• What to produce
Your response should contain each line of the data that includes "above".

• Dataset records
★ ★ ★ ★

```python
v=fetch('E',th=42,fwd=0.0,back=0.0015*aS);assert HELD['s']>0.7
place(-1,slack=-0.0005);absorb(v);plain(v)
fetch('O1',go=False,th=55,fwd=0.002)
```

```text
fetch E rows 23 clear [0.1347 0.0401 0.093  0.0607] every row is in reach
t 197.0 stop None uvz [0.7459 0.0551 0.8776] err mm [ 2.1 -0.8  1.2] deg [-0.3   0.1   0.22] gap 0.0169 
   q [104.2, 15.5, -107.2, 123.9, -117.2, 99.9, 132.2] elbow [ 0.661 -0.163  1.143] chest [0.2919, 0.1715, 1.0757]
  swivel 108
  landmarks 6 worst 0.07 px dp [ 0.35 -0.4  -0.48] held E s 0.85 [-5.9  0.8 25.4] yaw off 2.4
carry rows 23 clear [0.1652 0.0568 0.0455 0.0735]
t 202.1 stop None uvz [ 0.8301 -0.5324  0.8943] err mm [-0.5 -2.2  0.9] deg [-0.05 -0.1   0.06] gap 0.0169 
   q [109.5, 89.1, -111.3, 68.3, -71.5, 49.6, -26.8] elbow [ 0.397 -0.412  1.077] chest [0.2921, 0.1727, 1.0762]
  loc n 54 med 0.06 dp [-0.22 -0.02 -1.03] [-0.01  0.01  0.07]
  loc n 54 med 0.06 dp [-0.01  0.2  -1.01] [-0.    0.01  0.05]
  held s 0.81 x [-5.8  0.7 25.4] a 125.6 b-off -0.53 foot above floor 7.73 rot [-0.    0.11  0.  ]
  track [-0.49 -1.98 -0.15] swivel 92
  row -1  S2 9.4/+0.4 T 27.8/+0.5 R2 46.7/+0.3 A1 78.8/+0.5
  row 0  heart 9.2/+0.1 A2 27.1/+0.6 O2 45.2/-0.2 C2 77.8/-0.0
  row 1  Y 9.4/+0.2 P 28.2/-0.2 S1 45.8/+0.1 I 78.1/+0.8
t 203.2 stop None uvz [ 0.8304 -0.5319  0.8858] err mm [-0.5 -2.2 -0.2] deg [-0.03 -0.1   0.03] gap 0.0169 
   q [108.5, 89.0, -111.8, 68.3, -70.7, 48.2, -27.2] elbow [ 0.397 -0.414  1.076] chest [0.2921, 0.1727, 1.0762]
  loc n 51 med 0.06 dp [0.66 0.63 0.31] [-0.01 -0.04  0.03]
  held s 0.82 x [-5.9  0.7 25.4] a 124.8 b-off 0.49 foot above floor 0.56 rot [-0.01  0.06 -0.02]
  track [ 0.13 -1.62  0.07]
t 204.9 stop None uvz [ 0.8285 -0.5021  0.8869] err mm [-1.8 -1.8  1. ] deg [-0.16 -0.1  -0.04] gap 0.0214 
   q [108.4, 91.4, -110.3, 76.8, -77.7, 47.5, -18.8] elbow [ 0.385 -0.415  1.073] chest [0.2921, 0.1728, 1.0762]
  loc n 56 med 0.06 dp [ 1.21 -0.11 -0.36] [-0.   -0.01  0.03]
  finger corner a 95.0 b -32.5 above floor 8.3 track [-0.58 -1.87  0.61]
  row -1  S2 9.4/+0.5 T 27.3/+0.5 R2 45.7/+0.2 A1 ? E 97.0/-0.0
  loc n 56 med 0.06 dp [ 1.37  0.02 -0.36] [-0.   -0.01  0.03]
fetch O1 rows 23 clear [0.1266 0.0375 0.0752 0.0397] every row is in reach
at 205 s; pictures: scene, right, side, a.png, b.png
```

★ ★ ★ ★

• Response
  held s 0.81 x [-5.8  0.7 25.4] a 125.6 b-off -0.53 foot above floor 7.73 rot [-0.    0.11  0.  ]
  held s 0.82 x [-5.9  0.7 25.4] a 124.8 b-off 0.49 foot above floor 0.56 rot [-0.01  0.06 -0.02]
  finger corner a 95.0 b -32.5 above floor 8.3 track [-0.58 -1.87  0.61]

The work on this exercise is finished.